Recruitment is an extremely important (if not decisive) factor to the success of a project. This is very true for software project too and some even go to the extend to say that the success or otherwise of a project is determined on the first day the project recruits its full team. The significance could be partially attributed to the unique nature of software related work. I always believe that working with software requires the meticulousness, being analytical towards details and disciplines from the spirit of engineering, yet it also allows the freedom to create without fear of criticism and allows you to give lasting impressions to your audience (ie your user or another software). It is this nature and its implied demanding that makes the recruitment more difficult.

 

This suggests that a good candidate must possess both traits, analytical problem-solving skill in engineering and capacity to originate creativity and develop useful/practical design. A good candidate has a balanced ratio of mix and intuitiveness of each. Whether there is an magic ratio number is not as important but there must be minimum of each component to allow appreciation of both worlds at the same time - indeed they complement each other.

 

Interviewing candidates is a very complicated and dynamic process and requires more than just casual thought to make it right. Screening of technical talent for software project requires looking at both hard technical skills (fluency in tools of trade and technologies) and soft technical skills (capability to decompose problem and design). In the case if the role has to lead the project, it requires also the aptitude to communicate effectively to different kinds of people (team members, management, existing customers, prospective customers, marketing/sales forces): technical communication skills.

 

It is usually easier to determine the level of hard technical skill, by asking the type of black/white technical questions surrounding the topic (programming language, algorithm, technologies). Ideally we should reasonably trust what the candidate tells us on his/her resume or during the interview, but it is typical that the resume is inflated or the candidates tells they are better or more experienced than they actually are due to the incentive of selling. Questions of such could filter out those no hires. You can find better candidate if they respond faster than the average (fluency), or even better one if they can provide additional oversight or consideration of exceptional cases (experience). Again, what is important here is not the final answer, rather the chain of thought which reveals how much the knowledge or best practices has been burned and hard wired into their thinking and those have become just too intuitive to allow pause for retrieval (retrieval has long latency if they only just try to recall from the preparation before the interview). Only by gaining such fluency, the bottleneck of expressing any design ideas could be eliminated and one could concentrate on the actual design work rather than spend time in translating the ideas into physical bytes.

 

It is much more difficult to determine the level of soft technical skill or the actual skill of designing software.

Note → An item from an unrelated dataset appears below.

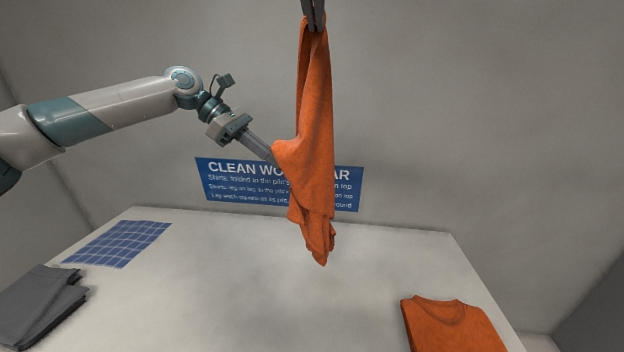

Design is partially scientific in terms of capability of composing the big picture with bits and pieces, but also is largely a reflection of personal styles and values. Design is about trade-off and people decides trade-off, consciously or unconsciously based on their personal beliefs. It could also relate to self-knowledge, how we think we appear to others, how we think others evaluate that appearance probably against some benchmark. That results in shame or pride we feel and we may inevitably align with that benchmark. That could explain why frequently the latest technology, the paper design in the patterns book, the best practices from the industry white paper become the output to align with rather than the input to the thought process of software design. Finding the perfect candidate is certainly very ideal situation and luck usually plays an important factor too. It is also true that the maturity could be developed but the potential is the key. That said, measuring the competence of designing software or the future potential has to go through some metrics.

 

One metric is to see how a candidate possess an intuitive capability to handle multiple levels of abstraction (from design of software/system, to design of sequence interaction, to design of class in separating of concerns, to design of eg longest common subsequence algorithm, and down to eg pointer arithmetic) at the same time. He/she should be able to switch among those different levels of details very very quickly. Any loss in chain of thought (remember, we are talking about the thought, not the answer) probably means that some people do not get it or just can't do it; any slowdown in chain of thought is an indication for lack of fluency.

 

Another metric is how good understanding the candidate has about "trade-off". This could be partly revealed in their attitudes towards architecture. Many people talk about architecture without truly appreciating its significance. In fact most of the time it is because there is common belief or tendency to consider architecture or software architect more prestige than the final implementation or those who implements (software engineers, programmers, coders). The exact thinking that the latter, who designs an implementation is not doing the creative design work of the same magnitude, reveals the lack of experience in designing software, not to mention the design of architecture. It is just at a different abstraction level. In my opinion, I always prefer someone who is humble, down-to-earth in talking about software architecture and has mastered the tools of trade for conveying and communicating the idea of designs. They are usually those who along the bumpy roads, learned and started to appreciate the series of "trade-off" in designing software.

 

The final aspect to watch is the technical communication skill. This is important for every team member but is extremely important for whoever need to lead the team or act as the interface to the outside world. The candidate must be able to explain things well and with passion. During the interview, there should be no drifting in explanations or avoidance of hard questions. If ever provoked (if you have chance for such a question), the candidate should not stand on the fence; but also on the other hand never never argue for the sake of arguing. How the candidate can provide a convincing middle ground to close the topic reveals the capacity of influencing others.

 

Talking about technical recruitment cannot avoid the topic of career path. Many people has disbelief in the technical career and they cannot be blamed. "Managerial career is the only option" - this is in fact quite common belief in Singapore, also in Asia. This belief is an indicator of several opinions of (possible) facts:

 - people consider managerial position more prestige than technical position

 - society tends to reward managerial position more materially than technical position eg there might be simply perceived gap in pay cheques

 - success tends to be attributed to managerial position and failure frequently attributed to technical position

 - managerial positions are cycled faster (promoted) than technical positions

 - managerial positions suffer from soft stress and technical positions suffer from hard stress

 - incompetent management could be tolerated at times; technical decisions could be sacrificed when required (remember NASA Challenger)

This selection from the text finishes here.